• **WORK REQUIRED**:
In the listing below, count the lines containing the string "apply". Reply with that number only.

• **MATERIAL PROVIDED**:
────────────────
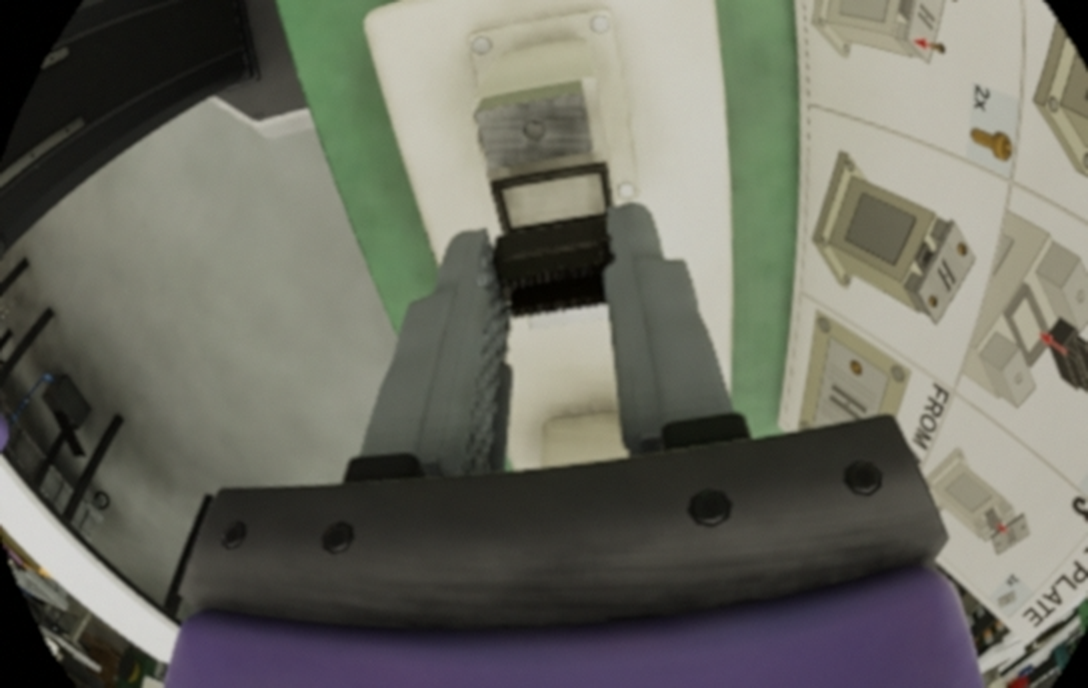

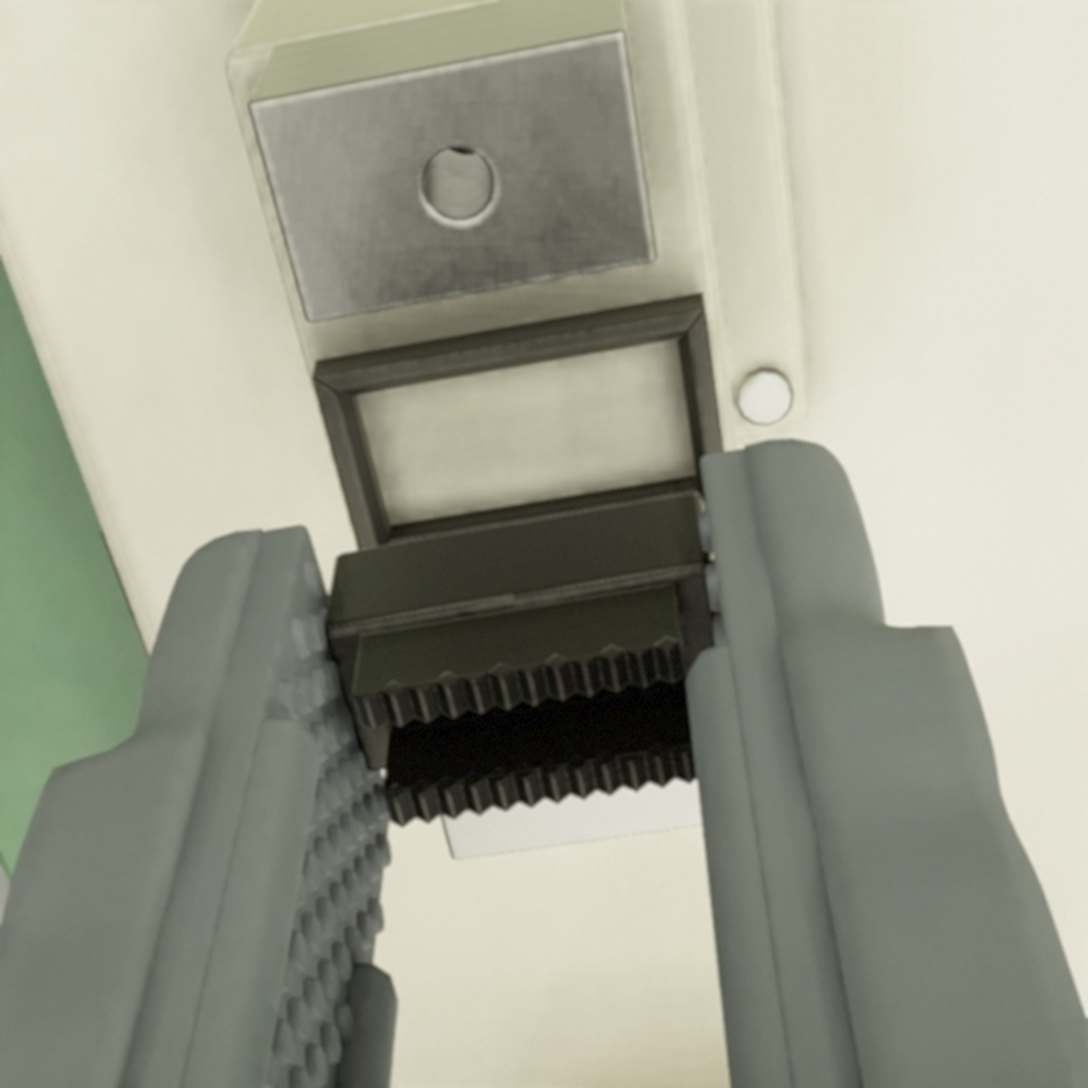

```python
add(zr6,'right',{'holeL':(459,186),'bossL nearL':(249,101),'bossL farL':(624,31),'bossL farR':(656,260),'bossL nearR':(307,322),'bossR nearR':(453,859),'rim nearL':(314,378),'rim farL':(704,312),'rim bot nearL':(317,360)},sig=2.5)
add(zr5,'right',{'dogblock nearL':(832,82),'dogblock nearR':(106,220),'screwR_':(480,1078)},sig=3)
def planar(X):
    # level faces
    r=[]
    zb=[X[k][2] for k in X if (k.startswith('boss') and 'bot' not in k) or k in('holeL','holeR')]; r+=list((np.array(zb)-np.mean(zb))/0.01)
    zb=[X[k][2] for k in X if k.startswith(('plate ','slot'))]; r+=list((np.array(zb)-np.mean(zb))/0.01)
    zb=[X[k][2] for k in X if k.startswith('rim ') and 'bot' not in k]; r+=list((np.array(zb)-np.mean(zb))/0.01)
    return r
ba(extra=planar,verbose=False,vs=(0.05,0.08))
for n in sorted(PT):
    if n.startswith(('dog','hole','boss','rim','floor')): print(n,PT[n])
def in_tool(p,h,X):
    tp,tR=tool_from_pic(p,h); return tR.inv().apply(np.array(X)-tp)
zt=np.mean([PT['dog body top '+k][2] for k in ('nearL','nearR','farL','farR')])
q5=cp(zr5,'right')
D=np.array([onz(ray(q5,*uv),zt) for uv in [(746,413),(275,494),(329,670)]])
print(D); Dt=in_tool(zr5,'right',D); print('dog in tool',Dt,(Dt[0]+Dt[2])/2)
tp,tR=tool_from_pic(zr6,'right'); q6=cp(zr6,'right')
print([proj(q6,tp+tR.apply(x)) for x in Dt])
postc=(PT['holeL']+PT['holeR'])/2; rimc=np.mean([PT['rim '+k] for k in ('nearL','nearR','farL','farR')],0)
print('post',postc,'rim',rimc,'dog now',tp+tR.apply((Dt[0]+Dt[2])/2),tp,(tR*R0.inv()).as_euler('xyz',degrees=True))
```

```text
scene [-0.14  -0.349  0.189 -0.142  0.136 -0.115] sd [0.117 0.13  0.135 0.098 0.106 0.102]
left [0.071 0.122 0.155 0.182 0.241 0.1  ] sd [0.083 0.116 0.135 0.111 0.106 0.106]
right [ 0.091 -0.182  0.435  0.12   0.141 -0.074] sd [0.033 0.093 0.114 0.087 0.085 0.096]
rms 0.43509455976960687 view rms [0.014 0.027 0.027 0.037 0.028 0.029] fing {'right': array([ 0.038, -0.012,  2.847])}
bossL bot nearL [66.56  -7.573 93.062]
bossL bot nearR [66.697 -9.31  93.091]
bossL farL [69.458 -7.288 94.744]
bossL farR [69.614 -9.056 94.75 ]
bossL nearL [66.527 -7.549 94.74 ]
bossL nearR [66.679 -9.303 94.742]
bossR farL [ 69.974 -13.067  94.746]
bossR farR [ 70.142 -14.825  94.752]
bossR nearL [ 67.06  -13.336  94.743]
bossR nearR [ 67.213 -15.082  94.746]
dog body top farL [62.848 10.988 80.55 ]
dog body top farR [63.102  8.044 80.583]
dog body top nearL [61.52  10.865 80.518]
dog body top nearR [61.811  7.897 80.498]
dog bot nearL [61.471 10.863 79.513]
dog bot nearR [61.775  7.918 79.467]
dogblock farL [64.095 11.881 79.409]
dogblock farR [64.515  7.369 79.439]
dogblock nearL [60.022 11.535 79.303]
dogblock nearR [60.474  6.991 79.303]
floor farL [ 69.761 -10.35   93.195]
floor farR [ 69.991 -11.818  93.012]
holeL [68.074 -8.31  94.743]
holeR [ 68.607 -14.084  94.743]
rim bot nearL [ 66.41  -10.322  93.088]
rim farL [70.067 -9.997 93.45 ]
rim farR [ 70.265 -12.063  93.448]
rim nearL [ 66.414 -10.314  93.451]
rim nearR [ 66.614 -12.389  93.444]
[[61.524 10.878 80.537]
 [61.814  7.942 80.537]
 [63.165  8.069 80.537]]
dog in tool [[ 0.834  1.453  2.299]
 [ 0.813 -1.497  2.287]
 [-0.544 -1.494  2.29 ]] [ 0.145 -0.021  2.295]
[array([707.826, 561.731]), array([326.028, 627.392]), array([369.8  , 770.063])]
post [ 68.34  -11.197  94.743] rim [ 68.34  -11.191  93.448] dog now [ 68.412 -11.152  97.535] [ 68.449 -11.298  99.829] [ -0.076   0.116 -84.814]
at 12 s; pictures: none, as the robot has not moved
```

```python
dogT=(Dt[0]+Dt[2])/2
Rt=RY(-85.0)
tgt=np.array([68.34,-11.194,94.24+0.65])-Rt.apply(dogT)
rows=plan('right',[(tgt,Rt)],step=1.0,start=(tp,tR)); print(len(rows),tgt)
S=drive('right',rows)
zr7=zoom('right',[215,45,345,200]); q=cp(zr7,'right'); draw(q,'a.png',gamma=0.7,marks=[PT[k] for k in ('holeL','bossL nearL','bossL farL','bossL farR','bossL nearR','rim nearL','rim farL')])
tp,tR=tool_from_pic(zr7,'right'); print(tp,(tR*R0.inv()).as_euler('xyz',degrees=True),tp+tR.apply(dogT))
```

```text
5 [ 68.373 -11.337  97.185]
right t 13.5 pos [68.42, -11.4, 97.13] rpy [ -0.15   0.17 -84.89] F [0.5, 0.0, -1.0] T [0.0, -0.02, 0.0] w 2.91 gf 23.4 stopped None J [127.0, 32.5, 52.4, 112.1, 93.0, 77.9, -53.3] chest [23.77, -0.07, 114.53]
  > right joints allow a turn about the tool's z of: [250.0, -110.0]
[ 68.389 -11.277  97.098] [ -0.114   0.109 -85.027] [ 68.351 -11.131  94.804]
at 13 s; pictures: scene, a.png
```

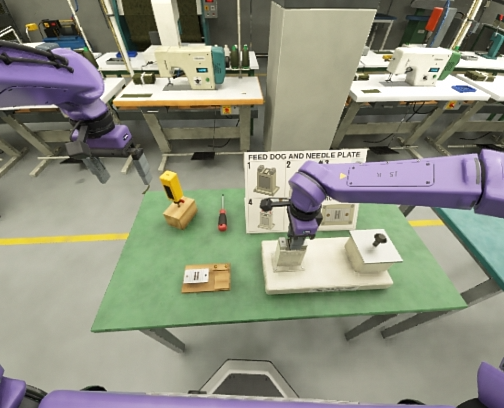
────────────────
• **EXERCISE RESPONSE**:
5